The difference in sound wasn't as pronounced for 2008's Lost in the Sound of Separation, as the group consolidated the advances of their last great leap. However, another change was coming. In April 2010 drummer/vocalist Aaron Gillespie announced his departure. While the move wasn't surprising, the timing (mid-tour with writing for the new album nearly finished) was. They replaced him with Daniel Davison (of the band Norma Jean) and found themselves stronger for it.

“He was definitely unhappy and not feeling anything we were doing, really for a long time,” says McTague, alluding to Gillespie's preference for poppier sounds. “It was cool to not have that creative resistance of someone wanting something regardless of whether the song's going to benefit from it or not. Suddenly we could do whatever we wanted. It was like, 'Let's kind of revisit anything and everything,' including a lot of long-overdue ideas and tangents.”

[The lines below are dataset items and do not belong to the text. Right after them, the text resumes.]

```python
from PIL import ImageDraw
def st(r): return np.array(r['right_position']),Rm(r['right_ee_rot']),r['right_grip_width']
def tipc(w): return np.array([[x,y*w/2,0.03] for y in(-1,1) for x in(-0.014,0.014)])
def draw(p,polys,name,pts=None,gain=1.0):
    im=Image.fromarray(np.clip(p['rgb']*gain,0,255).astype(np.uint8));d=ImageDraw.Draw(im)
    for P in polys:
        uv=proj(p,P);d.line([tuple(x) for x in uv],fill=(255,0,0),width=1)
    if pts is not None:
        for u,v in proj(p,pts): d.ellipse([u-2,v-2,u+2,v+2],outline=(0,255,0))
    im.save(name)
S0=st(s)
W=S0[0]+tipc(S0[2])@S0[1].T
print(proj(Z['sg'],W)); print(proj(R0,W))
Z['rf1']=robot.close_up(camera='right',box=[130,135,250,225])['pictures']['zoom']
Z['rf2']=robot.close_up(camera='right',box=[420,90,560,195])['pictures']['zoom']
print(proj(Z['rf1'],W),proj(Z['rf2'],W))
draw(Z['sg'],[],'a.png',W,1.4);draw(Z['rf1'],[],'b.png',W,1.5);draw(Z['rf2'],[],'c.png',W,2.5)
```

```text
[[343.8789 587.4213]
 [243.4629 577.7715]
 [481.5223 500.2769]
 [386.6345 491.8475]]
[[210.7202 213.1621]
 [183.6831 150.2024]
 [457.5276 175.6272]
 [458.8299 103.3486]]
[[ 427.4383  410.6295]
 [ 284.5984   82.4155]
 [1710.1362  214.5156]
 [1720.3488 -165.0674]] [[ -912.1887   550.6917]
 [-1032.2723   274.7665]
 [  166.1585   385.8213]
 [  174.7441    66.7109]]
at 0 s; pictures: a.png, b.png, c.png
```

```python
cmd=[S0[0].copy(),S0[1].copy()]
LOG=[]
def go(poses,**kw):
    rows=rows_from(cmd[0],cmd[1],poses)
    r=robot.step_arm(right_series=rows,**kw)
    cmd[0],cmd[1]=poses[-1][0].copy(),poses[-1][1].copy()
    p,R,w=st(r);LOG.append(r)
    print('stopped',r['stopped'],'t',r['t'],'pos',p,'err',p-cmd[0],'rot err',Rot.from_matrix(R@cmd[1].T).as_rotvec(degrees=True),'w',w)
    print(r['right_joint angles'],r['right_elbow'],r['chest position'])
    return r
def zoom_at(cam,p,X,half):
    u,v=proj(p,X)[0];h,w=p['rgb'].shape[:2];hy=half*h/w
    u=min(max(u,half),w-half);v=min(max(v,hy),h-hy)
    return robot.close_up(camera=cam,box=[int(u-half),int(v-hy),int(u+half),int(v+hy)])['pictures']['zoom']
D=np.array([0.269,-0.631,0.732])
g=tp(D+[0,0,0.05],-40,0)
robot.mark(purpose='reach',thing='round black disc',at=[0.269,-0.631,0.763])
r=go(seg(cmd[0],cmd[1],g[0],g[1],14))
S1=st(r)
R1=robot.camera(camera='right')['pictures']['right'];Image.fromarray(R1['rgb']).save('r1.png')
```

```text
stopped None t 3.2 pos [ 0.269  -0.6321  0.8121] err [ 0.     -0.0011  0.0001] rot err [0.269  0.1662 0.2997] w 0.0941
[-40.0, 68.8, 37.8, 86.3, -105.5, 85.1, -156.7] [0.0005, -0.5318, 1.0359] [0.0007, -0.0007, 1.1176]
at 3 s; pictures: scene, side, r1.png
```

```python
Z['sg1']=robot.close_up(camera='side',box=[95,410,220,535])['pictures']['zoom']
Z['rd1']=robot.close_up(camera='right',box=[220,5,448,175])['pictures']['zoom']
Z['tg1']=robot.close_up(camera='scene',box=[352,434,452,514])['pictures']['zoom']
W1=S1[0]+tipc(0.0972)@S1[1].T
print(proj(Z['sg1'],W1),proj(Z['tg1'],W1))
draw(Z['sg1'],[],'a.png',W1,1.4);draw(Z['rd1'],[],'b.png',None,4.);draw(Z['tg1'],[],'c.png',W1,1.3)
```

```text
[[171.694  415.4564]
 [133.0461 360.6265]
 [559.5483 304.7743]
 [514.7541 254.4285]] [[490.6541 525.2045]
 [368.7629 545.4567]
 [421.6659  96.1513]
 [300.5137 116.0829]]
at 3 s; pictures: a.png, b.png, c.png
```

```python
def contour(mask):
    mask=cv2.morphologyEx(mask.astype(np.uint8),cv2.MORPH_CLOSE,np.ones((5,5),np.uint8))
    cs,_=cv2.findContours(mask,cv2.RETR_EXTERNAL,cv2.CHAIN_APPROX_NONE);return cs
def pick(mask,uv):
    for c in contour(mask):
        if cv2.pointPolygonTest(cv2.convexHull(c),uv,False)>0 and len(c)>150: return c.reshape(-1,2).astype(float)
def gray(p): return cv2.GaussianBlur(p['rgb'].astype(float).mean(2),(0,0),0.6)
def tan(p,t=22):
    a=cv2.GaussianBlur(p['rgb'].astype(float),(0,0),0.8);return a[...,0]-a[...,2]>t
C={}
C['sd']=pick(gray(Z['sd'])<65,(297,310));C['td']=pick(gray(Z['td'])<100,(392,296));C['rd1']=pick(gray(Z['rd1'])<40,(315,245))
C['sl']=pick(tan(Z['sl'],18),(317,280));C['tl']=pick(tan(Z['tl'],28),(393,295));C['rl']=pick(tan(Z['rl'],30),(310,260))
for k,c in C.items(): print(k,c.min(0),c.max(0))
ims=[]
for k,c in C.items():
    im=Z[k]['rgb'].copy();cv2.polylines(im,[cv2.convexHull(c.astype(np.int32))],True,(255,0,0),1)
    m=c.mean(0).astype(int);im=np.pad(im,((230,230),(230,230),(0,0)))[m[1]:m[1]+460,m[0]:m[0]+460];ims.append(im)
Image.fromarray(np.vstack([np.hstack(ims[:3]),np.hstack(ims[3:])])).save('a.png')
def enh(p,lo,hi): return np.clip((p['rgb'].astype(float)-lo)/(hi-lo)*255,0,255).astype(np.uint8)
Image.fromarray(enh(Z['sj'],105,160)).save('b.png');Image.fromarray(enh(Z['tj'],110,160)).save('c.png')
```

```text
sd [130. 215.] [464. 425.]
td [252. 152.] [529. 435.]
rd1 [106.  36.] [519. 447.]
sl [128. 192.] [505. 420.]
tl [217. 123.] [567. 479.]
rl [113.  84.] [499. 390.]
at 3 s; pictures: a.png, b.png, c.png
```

The result was Ø (Disambiguation), a darker, dirtier, looser and more expansive album than anything Underoath had previously attempted. It ranges from the dense, Converge-like throb of opener “In Division” to “Driftwood,” a spacey, quieter, electronics-addled track more suggestive of Radiohead than Glassjaw. Bookended by louder tracks, “Driftwood” makes them seem that much more intense by comparison.

“'Driftwood' is one of my favorite songs on the record,” McTague says. “I would love that to be a bigger dynamic in the future. I think that song is a breath of fresh air of where we're going and where we've been.”

While continual change and progression is important to Underoath, change for change's sake is as big a trap as maintaining the status quo. It's a matter of balancing these impulses while remaining true to the intent behind the music and what the songs call for.

“It's not how the music sounds, but what's the honest intention behind it,” McTague says. “You can write the weirdest, most eccentric record, but if you're just trying to be eccentric, that shows through. We always want to push ourselves but also balance pushing ourselves with letting the song be the song and not having it suffer for the sake of pushing yourself.”

Underoath headlines a 7:30 p.m. show at the Rave on Wednesday, July 27, with Times of Grace, Stray from the Path and Letlive.